7. What's green, fuzzy, and if it fell out of a tree it would kill you?
A pool table.

8. Apparently, someone in London gets stabbed every 52 seconds.
Poor bastard.

9. How do you find Will Smith in the snow?
You look for the fresh prints.

10. I went to a really emotional wedding the other day.
Even the cake was in tiers.

11. We have a genetic predisposition for diarrhea.
Runs in our jeans.

12. A physicist sees a young man about to jump off the Empire State Building.
He yells "Don't do it! You have so much potential!"

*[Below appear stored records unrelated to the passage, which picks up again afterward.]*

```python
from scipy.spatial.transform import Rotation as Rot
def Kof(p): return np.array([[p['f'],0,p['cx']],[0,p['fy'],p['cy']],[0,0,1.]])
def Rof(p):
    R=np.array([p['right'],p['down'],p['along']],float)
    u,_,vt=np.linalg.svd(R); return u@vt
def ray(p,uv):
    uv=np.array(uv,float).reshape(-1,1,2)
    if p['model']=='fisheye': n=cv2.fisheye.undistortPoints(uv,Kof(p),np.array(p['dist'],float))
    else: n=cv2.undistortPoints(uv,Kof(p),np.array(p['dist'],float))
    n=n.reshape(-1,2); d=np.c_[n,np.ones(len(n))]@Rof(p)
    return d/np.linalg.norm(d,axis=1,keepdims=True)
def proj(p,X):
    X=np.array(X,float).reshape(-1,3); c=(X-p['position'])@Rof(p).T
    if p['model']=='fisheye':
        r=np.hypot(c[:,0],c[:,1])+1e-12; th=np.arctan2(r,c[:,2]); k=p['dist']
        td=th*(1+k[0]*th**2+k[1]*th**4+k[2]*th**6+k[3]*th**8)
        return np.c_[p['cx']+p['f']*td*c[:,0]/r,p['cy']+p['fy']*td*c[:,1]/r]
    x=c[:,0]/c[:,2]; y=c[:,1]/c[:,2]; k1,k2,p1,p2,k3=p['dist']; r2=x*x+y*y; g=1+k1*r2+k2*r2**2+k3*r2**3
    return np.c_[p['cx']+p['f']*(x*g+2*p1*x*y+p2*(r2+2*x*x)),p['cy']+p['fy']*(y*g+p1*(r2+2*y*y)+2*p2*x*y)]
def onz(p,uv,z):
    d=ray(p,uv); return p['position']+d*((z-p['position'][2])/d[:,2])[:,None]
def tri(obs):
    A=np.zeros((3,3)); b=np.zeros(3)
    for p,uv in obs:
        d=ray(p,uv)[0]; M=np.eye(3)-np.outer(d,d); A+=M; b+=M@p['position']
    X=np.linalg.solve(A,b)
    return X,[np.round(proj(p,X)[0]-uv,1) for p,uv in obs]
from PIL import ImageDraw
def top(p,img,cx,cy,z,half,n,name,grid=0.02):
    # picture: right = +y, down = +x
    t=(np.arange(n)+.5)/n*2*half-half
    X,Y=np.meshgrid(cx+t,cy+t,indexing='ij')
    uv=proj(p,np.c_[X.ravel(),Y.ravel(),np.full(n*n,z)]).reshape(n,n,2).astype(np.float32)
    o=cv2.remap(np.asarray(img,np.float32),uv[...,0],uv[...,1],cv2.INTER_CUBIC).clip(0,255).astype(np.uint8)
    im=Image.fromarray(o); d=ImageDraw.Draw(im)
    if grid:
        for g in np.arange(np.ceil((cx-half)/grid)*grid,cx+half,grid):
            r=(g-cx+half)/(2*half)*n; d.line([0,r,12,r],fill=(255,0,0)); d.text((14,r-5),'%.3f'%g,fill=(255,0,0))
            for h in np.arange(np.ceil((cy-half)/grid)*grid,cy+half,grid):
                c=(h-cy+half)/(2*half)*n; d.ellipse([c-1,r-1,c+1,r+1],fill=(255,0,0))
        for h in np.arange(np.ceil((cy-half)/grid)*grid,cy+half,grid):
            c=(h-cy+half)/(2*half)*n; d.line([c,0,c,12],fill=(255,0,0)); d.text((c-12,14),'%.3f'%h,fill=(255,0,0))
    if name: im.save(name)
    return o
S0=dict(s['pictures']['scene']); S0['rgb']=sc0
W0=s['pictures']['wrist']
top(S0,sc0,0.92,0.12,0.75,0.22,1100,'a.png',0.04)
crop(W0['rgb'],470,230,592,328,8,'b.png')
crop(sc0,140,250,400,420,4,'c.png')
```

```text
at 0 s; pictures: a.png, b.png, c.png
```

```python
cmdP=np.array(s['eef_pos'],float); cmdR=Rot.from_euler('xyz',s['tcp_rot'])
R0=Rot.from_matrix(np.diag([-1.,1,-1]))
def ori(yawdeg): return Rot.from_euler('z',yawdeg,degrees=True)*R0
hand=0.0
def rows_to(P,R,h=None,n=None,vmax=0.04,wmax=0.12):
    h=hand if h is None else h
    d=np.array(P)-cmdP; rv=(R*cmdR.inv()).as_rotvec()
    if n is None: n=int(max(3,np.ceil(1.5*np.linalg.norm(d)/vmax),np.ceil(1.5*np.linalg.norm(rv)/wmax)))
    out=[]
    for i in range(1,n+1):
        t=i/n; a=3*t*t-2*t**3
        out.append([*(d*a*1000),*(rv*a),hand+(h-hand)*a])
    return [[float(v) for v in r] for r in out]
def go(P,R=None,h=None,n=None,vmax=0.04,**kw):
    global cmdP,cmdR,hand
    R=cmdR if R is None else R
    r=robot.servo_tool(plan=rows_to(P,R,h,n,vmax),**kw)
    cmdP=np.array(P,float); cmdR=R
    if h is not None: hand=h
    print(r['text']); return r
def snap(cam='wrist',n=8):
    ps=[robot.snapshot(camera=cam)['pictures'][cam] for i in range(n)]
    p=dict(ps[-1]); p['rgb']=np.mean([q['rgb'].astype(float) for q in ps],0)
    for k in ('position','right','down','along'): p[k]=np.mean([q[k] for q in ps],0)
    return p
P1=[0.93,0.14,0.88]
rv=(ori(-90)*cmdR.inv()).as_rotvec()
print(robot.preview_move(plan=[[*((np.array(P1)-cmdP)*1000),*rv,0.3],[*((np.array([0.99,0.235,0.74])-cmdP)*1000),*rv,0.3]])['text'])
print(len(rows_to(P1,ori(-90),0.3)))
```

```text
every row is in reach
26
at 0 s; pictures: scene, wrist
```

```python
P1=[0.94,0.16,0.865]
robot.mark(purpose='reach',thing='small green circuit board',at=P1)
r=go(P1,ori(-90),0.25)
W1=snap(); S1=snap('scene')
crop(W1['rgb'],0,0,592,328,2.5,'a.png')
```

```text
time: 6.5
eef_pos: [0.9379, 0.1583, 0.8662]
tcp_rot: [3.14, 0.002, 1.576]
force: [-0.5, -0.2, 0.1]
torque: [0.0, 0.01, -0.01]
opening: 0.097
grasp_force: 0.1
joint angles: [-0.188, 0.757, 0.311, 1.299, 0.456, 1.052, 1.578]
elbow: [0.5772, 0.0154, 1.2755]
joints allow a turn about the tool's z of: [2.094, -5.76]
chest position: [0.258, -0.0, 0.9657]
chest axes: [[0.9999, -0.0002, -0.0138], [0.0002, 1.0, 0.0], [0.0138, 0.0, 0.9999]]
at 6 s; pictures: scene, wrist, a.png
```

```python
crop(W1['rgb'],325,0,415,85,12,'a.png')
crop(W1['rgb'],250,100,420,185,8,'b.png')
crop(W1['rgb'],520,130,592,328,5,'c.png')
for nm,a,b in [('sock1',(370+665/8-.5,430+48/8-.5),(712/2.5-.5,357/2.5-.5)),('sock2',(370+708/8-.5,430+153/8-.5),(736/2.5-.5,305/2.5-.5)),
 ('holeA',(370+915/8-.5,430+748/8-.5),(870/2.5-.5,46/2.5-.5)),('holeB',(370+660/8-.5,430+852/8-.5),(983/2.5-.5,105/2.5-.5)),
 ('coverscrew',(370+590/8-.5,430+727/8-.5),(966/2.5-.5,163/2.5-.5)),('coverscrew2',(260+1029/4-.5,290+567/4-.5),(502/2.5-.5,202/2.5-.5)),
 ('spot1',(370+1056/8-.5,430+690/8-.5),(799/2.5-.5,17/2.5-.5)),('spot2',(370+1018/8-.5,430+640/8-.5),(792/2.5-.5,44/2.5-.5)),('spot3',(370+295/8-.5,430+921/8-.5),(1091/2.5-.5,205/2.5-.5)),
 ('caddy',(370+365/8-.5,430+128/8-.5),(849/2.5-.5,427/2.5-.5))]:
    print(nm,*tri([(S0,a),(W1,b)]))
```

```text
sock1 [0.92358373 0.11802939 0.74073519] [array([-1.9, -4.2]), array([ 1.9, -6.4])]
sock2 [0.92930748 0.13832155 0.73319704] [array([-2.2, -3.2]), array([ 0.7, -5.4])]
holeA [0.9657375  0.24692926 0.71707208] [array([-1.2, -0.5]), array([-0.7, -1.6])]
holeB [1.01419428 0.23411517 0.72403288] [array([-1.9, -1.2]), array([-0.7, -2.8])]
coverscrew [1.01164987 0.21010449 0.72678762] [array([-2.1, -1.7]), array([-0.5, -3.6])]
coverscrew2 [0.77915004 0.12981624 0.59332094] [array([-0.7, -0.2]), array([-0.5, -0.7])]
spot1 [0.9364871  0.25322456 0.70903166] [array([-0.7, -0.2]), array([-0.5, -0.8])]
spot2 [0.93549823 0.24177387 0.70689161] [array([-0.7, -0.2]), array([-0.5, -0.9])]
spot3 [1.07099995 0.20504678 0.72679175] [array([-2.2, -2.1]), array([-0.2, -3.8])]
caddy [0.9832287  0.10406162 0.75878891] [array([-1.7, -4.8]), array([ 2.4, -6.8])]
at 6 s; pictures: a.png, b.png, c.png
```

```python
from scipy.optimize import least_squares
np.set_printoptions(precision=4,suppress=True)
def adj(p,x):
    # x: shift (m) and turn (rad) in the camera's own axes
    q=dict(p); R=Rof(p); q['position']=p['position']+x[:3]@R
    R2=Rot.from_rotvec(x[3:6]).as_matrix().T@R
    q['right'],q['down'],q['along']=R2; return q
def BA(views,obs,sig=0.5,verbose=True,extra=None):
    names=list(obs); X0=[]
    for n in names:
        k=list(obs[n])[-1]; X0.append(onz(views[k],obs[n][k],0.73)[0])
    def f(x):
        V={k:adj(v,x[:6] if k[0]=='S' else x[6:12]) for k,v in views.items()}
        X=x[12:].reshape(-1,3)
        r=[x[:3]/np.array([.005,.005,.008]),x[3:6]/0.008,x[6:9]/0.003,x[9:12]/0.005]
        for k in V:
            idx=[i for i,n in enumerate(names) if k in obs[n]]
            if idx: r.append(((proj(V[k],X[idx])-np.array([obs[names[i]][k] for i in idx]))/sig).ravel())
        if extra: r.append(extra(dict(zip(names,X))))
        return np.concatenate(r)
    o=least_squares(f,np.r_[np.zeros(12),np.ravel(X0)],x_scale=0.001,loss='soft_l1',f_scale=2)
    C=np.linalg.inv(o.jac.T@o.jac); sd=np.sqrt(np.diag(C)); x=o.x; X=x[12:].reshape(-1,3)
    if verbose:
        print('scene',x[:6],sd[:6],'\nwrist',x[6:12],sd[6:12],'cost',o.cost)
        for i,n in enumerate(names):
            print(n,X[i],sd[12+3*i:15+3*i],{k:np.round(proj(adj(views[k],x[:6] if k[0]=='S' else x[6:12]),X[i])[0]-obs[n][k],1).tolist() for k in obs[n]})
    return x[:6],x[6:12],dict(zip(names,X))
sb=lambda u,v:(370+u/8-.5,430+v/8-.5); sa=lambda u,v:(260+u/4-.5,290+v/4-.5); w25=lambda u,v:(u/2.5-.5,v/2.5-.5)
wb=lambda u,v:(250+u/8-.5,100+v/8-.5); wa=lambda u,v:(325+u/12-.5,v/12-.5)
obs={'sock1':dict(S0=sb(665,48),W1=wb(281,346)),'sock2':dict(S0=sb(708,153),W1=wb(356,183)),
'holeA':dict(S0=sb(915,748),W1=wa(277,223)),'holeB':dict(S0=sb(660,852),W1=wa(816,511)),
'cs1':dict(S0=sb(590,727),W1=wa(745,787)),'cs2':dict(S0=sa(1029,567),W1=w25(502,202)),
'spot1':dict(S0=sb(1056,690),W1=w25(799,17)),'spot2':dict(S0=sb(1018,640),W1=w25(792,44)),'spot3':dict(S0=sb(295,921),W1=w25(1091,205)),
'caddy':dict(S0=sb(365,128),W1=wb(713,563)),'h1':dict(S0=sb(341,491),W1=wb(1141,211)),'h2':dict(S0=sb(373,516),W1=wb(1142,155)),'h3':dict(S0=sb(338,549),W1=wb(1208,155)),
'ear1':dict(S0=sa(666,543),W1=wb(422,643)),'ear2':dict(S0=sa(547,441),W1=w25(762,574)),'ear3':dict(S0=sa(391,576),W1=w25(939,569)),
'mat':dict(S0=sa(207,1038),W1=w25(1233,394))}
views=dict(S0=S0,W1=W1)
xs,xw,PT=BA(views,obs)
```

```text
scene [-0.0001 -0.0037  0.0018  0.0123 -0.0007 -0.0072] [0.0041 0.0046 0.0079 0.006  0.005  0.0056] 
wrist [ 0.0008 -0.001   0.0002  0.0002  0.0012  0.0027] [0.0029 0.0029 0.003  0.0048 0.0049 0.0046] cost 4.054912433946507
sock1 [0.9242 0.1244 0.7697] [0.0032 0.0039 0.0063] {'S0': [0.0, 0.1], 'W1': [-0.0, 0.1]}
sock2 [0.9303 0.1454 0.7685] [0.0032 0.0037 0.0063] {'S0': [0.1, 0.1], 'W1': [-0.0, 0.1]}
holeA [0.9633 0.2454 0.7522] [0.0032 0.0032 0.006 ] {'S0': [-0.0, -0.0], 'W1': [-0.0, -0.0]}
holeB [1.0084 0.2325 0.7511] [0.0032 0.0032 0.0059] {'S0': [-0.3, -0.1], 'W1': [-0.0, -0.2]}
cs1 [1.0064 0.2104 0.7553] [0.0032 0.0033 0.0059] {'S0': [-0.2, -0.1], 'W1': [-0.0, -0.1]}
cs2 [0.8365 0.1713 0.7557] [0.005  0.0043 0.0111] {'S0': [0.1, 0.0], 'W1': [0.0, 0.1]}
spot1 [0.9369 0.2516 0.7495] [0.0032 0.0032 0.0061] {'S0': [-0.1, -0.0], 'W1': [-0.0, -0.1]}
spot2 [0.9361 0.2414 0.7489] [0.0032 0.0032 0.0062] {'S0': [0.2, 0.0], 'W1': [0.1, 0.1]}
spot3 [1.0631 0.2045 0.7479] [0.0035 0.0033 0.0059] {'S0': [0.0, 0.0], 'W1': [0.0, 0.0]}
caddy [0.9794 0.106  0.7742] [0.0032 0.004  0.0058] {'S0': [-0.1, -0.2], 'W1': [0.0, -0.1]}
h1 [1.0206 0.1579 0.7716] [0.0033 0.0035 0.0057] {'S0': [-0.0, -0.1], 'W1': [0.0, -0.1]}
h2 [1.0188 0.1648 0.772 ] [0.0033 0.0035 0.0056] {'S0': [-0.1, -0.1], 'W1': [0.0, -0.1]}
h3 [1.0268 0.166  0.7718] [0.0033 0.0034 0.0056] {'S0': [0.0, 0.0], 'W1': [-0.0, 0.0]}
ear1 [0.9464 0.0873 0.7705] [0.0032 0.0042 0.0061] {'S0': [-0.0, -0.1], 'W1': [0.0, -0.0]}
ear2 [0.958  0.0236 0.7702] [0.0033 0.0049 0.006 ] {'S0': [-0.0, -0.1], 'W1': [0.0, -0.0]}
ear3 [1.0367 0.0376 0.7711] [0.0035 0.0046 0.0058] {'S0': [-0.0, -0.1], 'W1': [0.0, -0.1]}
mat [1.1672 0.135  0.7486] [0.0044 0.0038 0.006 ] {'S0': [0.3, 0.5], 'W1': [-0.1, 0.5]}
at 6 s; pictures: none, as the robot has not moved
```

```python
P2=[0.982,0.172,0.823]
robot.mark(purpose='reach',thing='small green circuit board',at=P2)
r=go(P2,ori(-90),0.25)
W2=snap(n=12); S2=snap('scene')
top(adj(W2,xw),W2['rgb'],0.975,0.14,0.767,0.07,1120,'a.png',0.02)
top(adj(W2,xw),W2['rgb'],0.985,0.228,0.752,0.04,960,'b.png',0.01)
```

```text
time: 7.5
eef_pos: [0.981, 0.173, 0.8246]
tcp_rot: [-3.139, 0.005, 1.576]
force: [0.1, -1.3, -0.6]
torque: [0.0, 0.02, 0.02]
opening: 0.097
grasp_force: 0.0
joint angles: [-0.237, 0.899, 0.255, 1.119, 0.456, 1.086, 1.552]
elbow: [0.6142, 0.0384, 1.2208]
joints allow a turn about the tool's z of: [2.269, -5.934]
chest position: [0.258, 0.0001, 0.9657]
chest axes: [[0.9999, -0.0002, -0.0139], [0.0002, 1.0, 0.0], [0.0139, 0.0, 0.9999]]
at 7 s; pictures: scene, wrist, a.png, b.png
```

13. A hot blonde orders a double entendre at the bar.
The bartender gave it to her.

14. Want to hear a word I just made up?
Plagiarism.

15. Why do cows wear bells?
Because their horns don't work.

16. What did the pirate say when he turned 80?
Aye Matey.

17. To the handicapped guy who stole my bag -
You can hide but you can't run.

18. I took the shell off my racing snail, thinking it would make him run faster.
If anything, it made him more sluggish.

19. And the Lord said unto John, "Come forth and you will receive eternal life"
But John came fifth, and won a toaster.

20. Q: How do you think the unthinkable?
A: With an itheberg.

21. Someone stole my mood ring,
I don't know how I feel about that.

22. I tried to catch fog yesterday,
Mist.

23. The first rule of Alzheimer's club,
Is don't talk about chess club.

24. Why does a chicken coop have two doors?
If it had four doors it would be a chicken sedan.

25. I told my wife she was drawing her eyebrows too high.
She looked surprised.
The universe never did make sense; I suspect it was built on government contract.
Robert A. Heinlein

Claireliontamer


Guardian85

An American soldier, serving in World War II, had just returned from several weeks of intense action on the German front lines.  He had finally been granted R&R and was on a train bound for London.  The train was very crowded, so the soldier walked the length of the train, looking for an empty seat.  The only unoccupied seat was directly adjacent to a well-dressed middle-aged lady and was being used by her little dog.  The war weary soldier asked, "Please, ma'am, may I sit in that seat?" The English woman looked down her nose at the soldier, sniffed and said, "You Americans.  You are such a rude class of people.  Can't you see my little Fifi is using that seat?"
The soldier walked away, determined to find a place to rest, but after another trip down to the end of the train, found himself again facing the woman with the dog. Again he asked, "Please, lady.  May I sit there?  I'm very tired." The English woman wrinkled her nose and snorted, "You Americans!  Not only are you rude, you are also arrogant. Imagine!"
The soldier didn't say anything else; he leaned over, picked up the little dog, tossed it out the window of the train and sat down in the empty seat. The woman shrieked and railed, and demanded that someone defend her and chastise the soldier. An English gentleman sitting across the aisle spoke up, "You know, sir, you Americans do seem to have a penchant for doing the wrong thing.  You eat holding the fork in the wrong hand.  You drive your cars on the wrong side of the road.  And now, sir, you've thrown the wrong bitch out the window."


"If scientist means 'not the dumbest motherfucker in the room,' I guess I'm a scientist, then."